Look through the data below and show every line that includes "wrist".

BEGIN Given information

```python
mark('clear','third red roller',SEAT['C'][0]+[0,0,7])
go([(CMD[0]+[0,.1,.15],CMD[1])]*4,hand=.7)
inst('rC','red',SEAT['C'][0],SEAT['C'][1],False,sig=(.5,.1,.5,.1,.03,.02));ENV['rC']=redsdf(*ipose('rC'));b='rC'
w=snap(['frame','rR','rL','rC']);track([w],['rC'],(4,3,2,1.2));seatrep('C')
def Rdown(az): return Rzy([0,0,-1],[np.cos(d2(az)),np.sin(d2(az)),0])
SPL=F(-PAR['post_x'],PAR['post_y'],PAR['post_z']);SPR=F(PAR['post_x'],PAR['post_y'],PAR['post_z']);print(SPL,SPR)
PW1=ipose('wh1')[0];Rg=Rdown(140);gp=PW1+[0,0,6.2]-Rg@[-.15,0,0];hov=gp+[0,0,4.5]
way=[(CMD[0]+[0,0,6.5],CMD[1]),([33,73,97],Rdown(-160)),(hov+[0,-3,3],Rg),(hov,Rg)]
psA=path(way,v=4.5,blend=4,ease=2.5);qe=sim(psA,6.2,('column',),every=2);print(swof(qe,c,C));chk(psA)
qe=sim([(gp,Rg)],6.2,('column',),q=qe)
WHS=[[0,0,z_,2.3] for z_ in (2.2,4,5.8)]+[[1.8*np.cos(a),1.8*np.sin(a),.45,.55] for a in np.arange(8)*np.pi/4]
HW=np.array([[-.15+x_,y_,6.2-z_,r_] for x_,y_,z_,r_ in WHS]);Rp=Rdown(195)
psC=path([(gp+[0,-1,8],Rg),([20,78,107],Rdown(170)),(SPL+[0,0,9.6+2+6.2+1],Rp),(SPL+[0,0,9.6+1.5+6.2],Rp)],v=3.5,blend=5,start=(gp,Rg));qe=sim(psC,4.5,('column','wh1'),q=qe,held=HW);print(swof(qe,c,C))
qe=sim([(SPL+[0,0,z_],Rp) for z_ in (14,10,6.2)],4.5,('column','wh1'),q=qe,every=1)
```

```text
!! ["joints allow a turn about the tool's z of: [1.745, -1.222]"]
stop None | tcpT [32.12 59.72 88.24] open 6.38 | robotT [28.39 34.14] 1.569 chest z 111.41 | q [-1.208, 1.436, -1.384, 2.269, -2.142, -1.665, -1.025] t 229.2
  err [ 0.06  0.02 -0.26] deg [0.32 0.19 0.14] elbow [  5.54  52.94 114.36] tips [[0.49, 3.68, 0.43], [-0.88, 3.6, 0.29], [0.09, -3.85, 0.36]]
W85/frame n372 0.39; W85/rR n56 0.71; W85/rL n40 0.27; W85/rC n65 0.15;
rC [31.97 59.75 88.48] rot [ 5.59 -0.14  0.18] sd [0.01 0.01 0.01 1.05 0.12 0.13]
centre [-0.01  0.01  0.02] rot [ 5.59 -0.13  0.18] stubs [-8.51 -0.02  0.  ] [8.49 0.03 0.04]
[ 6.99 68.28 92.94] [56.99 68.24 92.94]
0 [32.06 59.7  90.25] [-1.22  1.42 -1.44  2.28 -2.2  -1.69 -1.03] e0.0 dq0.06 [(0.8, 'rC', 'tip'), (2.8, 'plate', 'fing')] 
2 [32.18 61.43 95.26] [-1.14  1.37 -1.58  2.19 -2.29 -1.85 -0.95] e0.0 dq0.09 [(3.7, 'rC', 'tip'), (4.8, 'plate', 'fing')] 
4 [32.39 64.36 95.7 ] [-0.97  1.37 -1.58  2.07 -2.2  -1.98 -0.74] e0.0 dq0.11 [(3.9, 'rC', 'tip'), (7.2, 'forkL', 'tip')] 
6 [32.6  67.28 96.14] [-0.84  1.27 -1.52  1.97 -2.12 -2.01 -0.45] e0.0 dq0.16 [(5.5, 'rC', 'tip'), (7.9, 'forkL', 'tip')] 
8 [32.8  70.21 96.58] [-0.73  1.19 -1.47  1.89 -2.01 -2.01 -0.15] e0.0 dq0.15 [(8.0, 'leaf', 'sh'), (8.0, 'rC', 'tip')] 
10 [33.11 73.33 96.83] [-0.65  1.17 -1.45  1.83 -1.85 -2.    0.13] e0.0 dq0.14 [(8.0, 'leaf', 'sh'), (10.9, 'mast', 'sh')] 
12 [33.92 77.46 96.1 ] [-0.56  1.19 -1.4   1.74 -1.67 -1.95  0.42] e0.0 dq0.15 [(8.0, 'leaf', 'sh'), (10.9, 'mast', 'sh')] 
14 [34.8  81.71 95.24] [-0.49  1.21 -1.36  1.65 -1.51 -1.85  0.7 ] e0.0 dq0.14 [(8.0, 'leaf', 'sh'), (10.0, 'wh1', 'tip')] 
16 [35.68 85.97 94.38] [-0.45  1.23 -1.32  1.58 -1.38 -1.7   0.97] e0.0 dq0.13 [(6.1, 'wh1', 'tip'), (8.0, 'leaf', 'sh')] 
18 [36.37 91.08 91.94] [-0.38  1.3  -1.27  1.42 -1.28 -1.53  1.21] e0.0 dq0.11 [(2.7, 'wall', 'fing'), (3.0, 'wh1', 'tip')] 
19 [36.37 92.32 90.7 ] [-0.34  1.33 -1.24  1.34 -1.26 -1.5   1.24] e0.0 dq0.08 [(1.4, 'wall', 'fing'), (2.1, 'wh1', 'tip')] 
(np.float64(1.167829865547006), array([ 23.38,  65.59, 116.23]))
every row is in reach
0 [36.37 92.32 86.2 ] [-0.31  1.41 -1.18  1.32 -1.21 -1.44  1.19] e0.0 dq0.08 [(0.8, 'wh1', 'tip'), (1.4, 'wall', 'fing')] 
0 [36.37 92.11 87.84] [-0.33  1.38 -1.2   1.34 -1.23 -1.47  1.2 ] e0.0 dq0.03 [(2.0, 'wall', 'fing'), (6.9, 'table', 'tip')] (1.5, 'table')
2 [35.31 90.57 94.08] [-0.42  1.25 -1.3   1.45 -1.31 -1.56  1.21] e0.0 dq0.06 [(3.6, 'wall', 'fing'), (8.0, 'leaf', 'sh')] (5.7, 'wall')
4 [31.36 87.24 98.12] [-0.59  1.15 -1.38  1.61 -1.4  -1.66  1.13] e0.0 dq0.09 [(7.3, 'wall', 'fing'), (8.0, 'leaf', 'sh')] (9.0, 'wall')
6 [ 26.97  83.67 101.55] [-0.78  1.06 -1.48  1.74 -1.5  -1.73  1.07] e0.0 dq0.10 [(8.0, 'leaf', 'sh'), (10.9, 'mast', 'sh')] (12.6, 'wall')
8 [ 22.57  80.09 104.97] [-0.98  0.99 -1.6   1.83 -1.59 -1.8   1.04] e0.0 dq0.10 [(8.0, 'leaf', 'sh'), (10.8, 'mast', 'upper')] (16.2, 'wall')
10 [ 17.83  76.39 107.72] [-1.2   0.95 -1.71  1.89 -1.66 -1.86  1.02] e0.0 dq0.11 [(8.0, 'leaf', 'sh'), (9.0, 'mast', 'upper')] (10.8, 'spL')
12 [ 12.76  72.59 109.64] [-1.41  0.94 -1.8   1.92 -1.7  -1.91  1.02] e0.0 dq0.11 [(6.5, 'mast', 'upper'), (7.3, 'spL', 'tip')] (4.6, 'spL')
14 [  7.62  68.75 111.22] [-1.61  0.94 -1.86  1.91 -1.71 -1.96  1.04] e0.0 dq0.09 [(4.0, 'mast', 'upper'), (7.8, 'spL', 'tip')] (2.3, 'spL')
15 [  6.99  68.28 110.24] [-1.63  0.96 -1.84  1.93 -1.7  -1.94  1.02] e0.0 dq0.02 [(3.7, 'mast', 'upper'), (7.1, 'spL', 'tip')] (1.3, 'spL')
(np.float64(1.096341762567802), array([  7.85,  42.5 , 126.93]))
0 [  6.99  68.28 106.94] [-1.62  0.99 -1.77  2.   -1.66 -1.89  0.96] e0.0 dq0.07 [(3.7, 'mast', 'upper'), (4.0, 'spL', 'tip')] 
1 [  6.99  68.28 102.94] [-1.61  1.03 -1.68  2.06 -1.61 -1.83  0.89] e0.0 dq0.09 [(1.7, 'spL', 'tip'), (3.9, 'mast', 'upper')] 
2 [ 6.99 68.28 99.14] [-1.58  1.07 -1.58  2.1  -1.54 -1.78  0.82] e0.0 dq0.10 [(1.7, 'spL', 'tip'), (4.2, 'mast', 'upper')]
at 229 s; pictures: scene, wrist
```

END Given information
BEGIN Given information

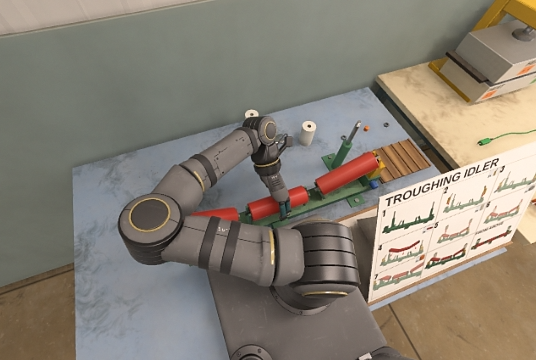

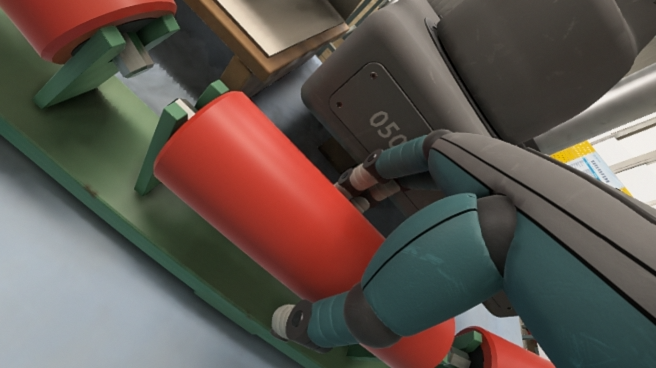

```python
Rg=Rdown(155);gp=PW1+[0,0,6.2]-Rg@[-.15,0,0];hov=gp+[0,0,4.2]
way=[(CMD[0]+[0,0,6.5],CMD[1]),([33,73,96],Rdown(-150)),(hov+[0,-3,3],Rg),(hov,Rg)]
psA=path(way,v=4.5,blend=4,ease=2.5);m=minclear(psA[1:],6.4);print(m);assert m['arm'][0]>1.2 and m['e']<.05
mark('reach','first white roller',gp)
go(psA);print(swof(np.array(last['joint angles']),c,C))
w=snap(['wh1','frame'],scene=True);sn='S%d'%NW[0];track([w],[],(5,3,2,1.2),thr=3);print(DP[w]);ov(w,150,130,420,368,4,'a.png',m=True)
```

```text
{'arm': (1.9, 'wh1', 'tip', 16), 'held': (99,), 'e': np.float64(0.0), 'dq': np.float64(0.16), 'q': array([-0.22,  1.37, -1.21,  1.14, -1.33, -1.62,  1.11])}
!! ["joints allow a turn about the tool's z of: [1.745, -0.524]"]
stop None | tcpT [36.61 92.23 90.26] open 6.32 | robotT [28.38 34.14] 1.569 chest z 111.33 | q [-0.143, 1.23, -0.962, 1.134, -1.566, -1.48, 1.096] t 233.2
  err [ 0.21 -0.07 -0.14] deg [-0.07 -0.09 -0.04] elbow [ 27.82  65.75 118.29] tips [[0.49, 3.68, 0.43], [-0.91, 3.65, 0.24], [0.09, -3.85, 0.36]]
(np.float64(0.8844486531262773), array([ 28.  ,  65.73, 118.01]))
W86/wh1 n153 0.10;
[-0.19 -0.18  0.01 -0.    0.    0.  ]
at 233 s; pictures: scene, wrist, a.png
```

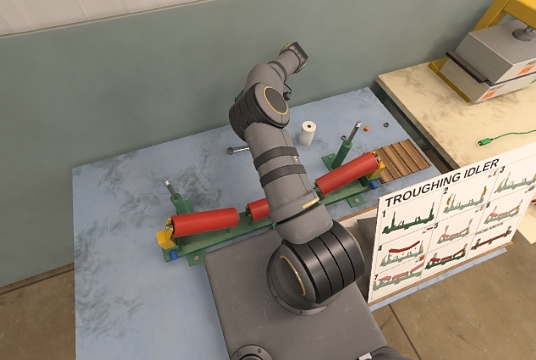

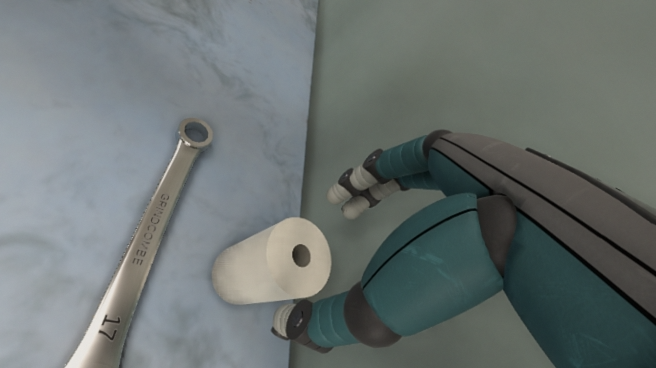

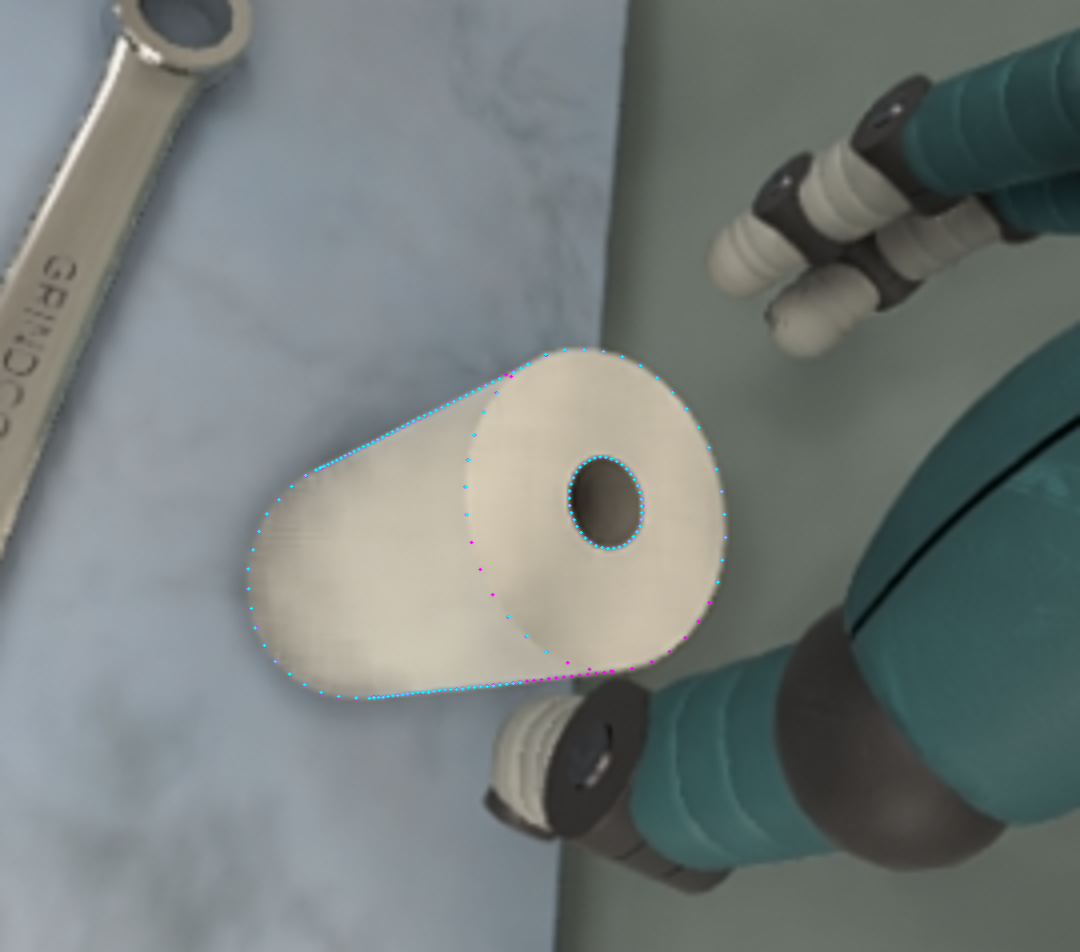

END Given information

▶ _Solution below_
at 229 s; pictures: scene, wrist
at 233 s; pictures: scene, wrist, a.png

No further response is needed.